You should get baptised yourself. If you are going to mass anyway, you may as well join up too.

nestisflown · 01/10/2019 19:34

@troppibambini

Because I believe in the fundamentals of Christian faith and think a Catholic school is better at providing grounding in this than a secular one. I went to a Catholic primary and secondary and was able to think somewhat freely (obviously with a Catholic bias) because my parents always challenged us on what we learnt in school.

But thanks for the responses- it's a lot of food for thought. I am Christian but I didn't get my children baptised as I don't believe it's my choice to make. They had a blessing instead. This thread has reminded me of that. I don't think I should change my moral stance just for a school place.

Also the responses from those with children already at Catholic school have been very helpful. It sounds like my child wouldn't get in anyway at this late stage.

To those asking why I don't just get a letter of weekly attendance from my denomination- this won't work. This is a one form school, Ofsted outstanding, with ridiculously good academics... it fills up on local Catholic applications alone. And even if it didn't, Catholic children further out in other parishes are given greater priority than local children of other Christian faith. So I wouldn't stand a chance doing it that way.

OP posts:
Silenttype · 01/10/2019 19:35

We looked into a Catholic school for our DC, as we assumed it would be the better school. I looked on our local councils website and comapred our top 3 choices and the Catholic School was bottom in everything, not saying it would be the case for your school, but i would do some research.

Also, when I went onto the Catholic Schools website, there was so much extra stuff the children had to do, it seemed like on top of normal school work, they would be under too much pressure and have too much going on.

midnightmisssuki · 01/10/2019 19:36

If catholic school - you need to be a practicing catholic. That was my school anyway and they refused anyone who was non catholic.

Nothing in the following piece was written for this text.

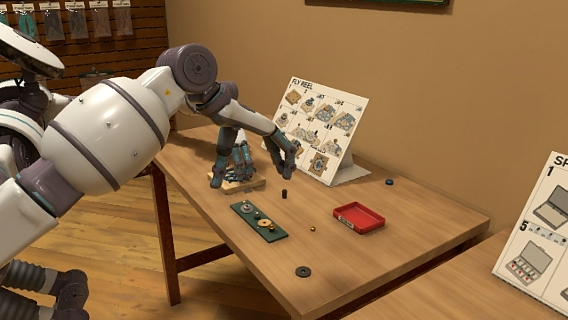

nestisflown · 01/10/2019 19:36

@GaudyNight ohhh wow that's useful thanks. They'll probably piss themselves laughing at my application.

What's this about me having to get baptised too? Why would that be necessary?

OP posts:
OneForTheRoadThen · 01/10/2019 19:38

All my friends who did this started well before now, the children were baptised by 1 and they attended mass weekly since then.

Passthecherrycoke · 01/10/2019 19:40

It’s bit massively likely a priest would randomly baptise a child not from a. Catholic family ime. I suspect you’d all had to be catholic.

I would look into it further, and I am
Catholic. Don’t hate the player hate the game

nestisflown · 01/10/2019 19:40

@itwasalovelydreamwhileitlasted to me, education is the most important thing. If that's hypocritical, then I'm a hypocrite. As a child of immigrants who drilled this into me, I think education is still the only thing closest to being a social equaliser. If the faith school is the best school, then indoctrinate my children. 🤷‍♀️

OP posts:
Camomila · 01/10/2019 19:40

You can't just get DC baptised straight away (unless unwell) you'll have to go to baptism preparation classes. I think my church only run them every few months so you may be too late for a January deadline.